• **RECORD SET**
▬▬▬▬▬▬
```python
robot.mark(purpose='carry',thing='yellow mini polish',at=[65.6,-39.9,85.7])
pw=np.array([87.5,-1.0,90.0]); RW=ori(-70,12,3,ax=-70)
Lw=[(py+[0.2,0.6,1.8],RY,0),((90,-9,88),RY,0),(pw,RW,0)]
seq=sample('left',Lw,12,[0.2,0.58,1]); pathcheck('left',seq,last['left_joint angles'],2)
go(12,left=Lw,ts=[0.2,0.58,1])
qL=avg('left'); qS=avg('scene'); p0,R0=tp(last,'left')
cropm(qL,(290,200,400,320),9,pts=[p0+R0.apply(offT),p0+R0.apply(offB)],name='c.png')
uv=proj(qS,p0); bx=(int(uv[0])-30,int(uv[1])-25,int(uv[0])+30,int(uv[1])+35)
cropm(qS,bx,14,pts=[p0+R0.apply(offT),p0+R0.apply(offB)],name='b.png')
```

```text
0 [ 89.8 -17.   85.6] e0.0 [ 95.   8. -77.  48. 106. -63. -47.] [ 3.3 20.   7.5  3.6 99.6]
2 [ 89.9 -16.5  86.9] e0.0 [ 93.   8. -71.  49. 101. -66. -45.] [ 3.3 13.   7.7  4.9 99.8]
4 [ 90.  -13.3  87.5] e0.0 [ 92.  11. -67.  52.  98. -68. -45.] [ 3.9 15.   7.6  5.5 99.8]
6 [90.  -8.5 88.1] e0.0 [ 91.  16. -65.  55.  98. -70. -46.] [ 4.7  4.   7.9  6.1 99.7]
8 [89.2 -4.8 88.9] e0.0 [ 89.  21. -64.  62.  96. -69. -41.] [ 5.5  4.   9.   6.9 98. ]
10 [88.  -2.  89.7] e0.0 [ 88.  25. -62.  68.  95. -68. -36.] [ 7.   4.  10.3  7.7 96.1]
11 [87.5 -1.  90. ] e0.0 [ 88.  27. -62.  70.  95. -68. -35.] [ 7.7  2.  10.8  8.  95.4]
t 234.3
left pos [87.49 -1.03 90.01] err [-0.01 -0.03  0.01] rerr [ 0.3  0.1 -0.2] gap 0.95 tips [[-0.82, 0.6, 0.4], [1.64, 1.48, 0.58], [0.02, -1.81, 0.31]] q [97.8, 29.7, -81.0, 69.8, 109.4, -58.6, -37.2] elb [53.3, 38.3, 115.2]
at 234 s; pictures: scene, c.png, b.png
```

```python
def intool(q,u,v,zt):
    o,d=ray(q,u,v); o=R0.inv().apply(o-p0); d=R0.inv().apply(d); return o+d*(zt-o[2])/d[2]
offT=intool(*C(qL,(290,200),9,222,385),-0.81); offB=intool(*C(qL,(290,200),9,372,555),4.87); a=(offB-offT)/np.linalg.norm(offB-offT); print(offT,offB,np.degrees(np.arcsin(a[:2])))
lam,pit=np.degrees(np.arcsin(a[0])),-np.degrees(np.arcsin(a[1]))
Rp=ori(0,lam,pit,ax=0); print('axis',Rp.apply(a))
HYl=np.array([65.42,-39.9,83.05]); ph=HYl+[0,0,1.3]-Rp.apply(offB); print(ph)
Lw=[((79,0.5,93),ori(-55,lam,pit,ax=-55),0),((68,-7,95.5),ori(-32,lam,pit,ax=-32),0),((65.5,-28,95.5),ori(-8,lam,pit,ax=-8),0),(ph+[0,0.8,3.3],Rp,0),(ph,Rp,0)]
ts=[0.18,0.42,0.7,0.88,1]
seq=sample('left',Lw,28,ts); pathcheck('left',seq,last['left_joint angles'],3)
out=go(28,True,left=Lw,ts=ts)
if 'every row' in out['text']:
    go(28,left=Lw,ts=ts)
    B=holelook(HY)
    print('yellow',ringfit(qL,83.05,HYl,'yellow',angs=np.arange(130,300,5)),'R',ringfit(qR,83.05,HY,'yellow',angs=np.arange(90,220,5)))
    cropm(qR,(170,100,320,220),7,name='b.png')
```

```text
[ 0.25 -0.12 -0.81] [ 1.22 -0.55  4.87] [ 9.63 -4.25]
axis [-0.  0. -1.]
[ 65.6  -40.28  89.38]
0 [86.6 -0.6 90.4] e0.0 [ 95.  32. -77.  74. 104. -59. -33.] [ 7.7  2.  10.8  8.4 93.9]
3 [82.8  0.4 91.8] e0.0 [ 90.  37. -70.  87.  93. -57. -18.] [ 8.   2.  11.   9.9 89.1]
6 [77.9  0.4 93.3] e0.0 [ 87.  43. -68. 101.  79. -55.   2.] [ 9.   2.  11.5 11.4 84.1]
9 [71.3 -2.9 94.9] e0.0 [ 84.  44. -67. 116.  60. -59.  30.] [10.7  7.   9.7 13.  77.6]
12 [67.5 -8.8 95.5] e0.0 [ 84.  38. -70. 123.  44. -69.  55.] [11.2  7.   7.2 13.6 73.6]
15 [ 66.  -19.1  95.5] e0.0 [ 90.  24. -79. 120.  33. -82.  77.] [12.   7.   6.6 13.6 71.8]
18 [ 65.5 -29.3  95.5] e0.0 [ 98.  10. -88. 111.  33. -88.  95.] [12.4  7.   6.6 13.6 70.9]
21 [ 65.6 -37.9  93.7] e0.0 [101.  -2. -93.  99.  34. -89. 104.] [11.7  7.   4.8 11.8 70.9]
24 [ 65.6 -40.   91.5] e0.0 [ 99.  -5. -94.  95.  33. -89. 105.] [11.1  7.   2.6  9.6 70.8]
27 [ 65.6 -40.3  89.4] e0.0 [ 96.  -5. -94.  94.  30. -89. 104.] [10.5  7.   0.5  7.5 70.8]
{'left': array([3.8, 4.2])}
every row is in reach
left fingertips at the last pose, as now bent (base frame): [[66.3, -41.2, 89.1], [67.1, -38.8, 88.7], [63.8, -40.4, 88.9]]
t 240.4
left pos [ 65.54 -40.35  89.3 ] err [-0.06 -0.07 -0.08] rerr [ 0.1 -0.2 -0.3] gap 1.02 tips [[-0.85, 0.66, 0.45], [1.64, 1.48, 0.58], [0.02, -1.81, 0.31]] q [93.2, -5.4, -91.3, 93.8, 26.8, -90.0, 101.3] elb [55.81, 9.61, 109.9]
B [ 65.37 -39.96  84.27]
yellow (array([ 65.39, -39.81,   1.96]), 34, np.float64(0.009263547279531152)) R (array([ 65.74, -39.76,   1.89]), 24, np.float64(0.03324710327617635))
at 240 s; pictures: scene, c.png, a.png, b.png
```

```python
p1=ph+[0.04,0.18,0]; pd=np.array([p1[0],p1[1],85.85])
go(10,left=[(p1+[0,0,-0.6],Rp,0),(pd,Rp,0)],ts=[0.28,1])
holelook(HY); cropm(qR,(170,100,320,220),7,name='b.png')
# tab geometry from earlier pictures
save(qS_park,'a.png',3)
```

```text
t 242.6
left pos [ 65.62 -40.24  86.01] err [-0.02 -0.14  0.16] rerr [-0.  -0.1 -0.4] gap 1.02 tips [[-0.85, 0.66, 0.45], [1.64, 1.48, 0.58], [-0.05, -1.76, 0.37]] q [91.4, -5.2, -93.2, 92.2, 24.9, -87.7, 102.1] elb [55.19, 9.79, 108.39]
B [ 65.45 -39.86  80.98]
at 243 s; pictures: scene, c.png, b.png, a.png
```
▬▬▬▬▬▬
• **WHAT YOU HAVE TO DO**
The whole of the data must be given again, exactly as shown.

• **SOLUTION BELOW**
```python
robot.mark(purpose='carry',thing='yellow mini polish',at=[65.6,-39.9,85.7])
pw=np.array([87.5,-1.0,90.0]); RW=ori(-70,12,3,ax=-70)
Lw=[(py+[0.2,0.6,1.8],RY,0),((90,-9,88),RY,0),(pw,RW,0)]
seq=sample('left',Lw,12,[0.2,0.58,1]); pathcheck('left',seq,last['left_joint angles'],2)
go(12,left=Lw,ts=[0.2,0.58,1])
qL=avg('left'); qS=avg('scene'); p0,R0=tp(last,'left')
cropm(qL,(290,200,400,320),9,pts=[p0+R0.apply(offT),p0+R0.apply(offB)],name='c.png')
uv=proj(qS,p0); bx=(int(uv[0])-30,int(uv[1])-25,int(uv[0])+30,int(uv[1])+35)
cropm(qS,bx,14,pts=[p0+R0.apply(offT),p0+R0.apply(offB)],name='b.png')
```

```text
0 [ 89.8 -17.   85.6] e0.0 [ 95.   8. -77.  48. 106. -63. -47.] [ 3.3 20.   7.5  3.6 99.6]
2 [ 89.9 -16.5  86.9] e0.0 [ 93.   8. -71.  49. 101. -66. -45.] [ 3.3 13.   7.7  4.9 99.8]
4 [ 90.  -13.3  87.5] e0.0 [ 92.  11. -67.  52.  98. -68. -45.] [ 3.9 15.   7.6  5.5 99.8]
6 [90.  -8.5 88.1] e0.0 [ 91.  16. -65.  55.  98. -70. -46.] [ 4.7  4.   7.9  6.1 99.7]
8 [89.2 -4.8 88.9] e0.0 [ 89.  21. -64.  62.  96. -69. -41.] [ 5.5  4.   9.   6.9 98. ]
10 [88.  -2.  89.7] e0.0 [ 88.  25. -62.  68.  95. -68. -36.] [ 7.   4.  10.3  7.7 96.1]
11 [87.5 -1.  90. ] e0.0 [ 88.  27. -62.  70.  95. -68. -35.] [ 7.7  2.  10.8  8.  95.4]
t 234.3
left pos [87.49 -1.03 90.01] err [-0.01 -0.03  0.01] rerr [ 0.3  0.1 -0.2] gap 0.95 tips [[-0.82, 0.6, 0.4], [1.64, 1.48, 0.58], [0.02, -1.81, 0.31]] q [97.8, 29.7, -81.0, 69.8, 109.4, -58.6, -37.2] elb [53.3, 38.3, 115.2]
at 234 s; pictures: scene, c.png, b.png
```

```python
def intool(q,u,v,zt):
    o,d=ray(q,u,v); o=R0.inv().apply(o-p0); d=R0.inv().apply(d); return o+d*(zt-o[2])/d[2]
offT=intool(*C(qL,(290,200),9,222,385),-0.81); offB=intool(*C(qL,(290,200),9,372,555),4.87); a=(offB-offT)/np.linalg.norm(offB-offT); print(offT,offB,np.degrees(np.arcsin(a[:2])))
lam,pit=np.degrees(np.arcsin(a[0])),-np.degrees(np.arcsin(a[1]))
Rp=ori(0,lam,pit,ax=0); print('axis',Rp.apply(a))
HYl=np.array([65.42,-39.9,83.05]); ph=HYl+[0,0,1.3]-Rp.apply(offB); print(ph)
Lw=[((79,0.5,93),ori(-55,lam,pit,ax=-55),0),((68,-7,95.5),ori(-32,lam,pit,ax=-32),0),((65.5,-28,95.5),ori(-8,lam,pit,ax=-8),0),(ph+[0,0.8,3.3],Rp,0),(ph,Rp,0)]
ts=[0.18,0.42,0.7,0.88,1]
seq=sample('left',Lw,28,ts); pathcheck('left',seq,last['left_joint angles'],3)
out=go(28,True,left=Lw,ts=ts)
if 'every row' in out['text']:
    go(28,left=Lw,ts=ts)
    B=holelook(HY)
    print('yellow',ringfit(qL,83.05,HYl,'yellow',angs=np.arange(130,300,5)),'R',ringfit(qR,83.05,HY,'yellow',angs=np.arange(90,220,5)))
    cropm(qR,(170,100,320,220),7,name='b.png')
```

```text
[ 0.25 -0.12 -0.81] [ 1.22 -0.55  4.87] [ 9.63 -4.25]
axis [-0.  0. -1.]
[ 65.6  -40.28  89.38]
0 [86.6 -0.6 90.4] e0.0 [ 95.  32. -77.  74. 104. -59. -33.] [ 7.7  2.  10.8  8.4 93.9]
3 [82.8  0.4 91.8] e0.0 [ 90.  37. -70.  87.  93. -57. -18.] [ 8.   2.  11.   9.9 89.1]
6 [77.9  0.4 93.3] e0.0 [ 87.  43. -68. 101.  79. -55.   2.] [ 9.   2.  11.5 11.4 84.1]
9 [71.3 -2.9 94.9] e0.0 [ 84.  44. -67. 116.  60. -59.  30.] [10.7  7.   9.7 13.  77.6]
12 [67.5 -8.8 95.5] e0.0 [ 84.  38. -70. 123.  44. -69.  55.] [11.2  7.   7.2 13.6 73.6]
15 [ 66.  -19.1  95.5] e0.0 [ 90.  24. -79. 120.  33. -82.  77.] [12.   7.   6.6 13.6 71.8]
18 [ 65.5 -29.3  95.5] e0.0 [ 98.  10. -88. 111.  33. -88.  95.] [12.4  7.   6.6 13.6 70.9]
21 [ 65.6 -37.9  93.7] e0.0 [101.  -2. -93.  99.  34. -89. 104.] [11.7  7.   4.8 11.8 70.9]
24 [ 65.6 -40.   91.5] e0.0 [ 99.  -5. -94.  95.  33. -89. 105.] [11.1  7.   2.6  9.6 70.8]
27 [ 65.6 -40.3  89.4] e0.0 [ 96.  -5. -94.  94.  30. -89. 104.] [10.5  7.   0.5  7.5 70.8]
{'left': array([3.8, 4.2])}
every row is in reach
left fingertips at the last pose, as now bent (base frame): [[66.3, -41.2, 89.1], [67.1, -38.8, 88.7], [63.8, -40.4, 88.9]]
t 240.4
left pos [ 65.54 -40.35  89.3 ] err [-0.06 -0.07 -0.08] rerr [ 0.1 -0.2 -0.3] gap 1.02 tips [[-0.85, 0.66, 0.45], [1.64, 1.48, 0.58], [0.02, -1.81, 0.31]] q [93.2, -5.4, -91.3, 93.8, 26.8, -90.0, 101.3] elb [55.81, 9.61, 109.9]
B [ 65.37 -39.96  84.27]
yellow (array([ 65.39, -39.81,   1.96]), 34, np.float64(0.009263547279531152)) R (array([ 65.74, -39.76,   1.89]), 24, np.float64(0.03324710327617635))
at 240 s; pictures: scene, c.png, a.png, b.png
```

```python
p1=ph+[0.04,0.18,0]; pd=np.array([p1[0],p1[1],85.85])
go(10,left=[(p1+[0,0,-0.6],Rp,0),(pd,Rp,0)],ts=[0.28,1])
holelook(HY); cropm(qR,(170,100,320,220),7,name='b.png')
# tab geometry from earlier pictures
save(qS_park,'a.png',3)
```

```text
t 242.6
left pos [ 65.62 -40.24  86.01] err [-0.02 -0.14  0.16] rerr [-0.  -0.1 -0.4] gap 1.02 tips [[-0.85, 0.66, 0.45], [1.64, 1.48, 0.58], [-0.05, -1.76, 0.37]] q [91.4, -5.2, -93.2, 92.2, 24.9, -87.7, 102.1] elb [55.19, 9.79, 108.39]
B [ 65.45 -39.86  80.98]
at 243 s; pictures: scene, c.png, b.png, a.png
```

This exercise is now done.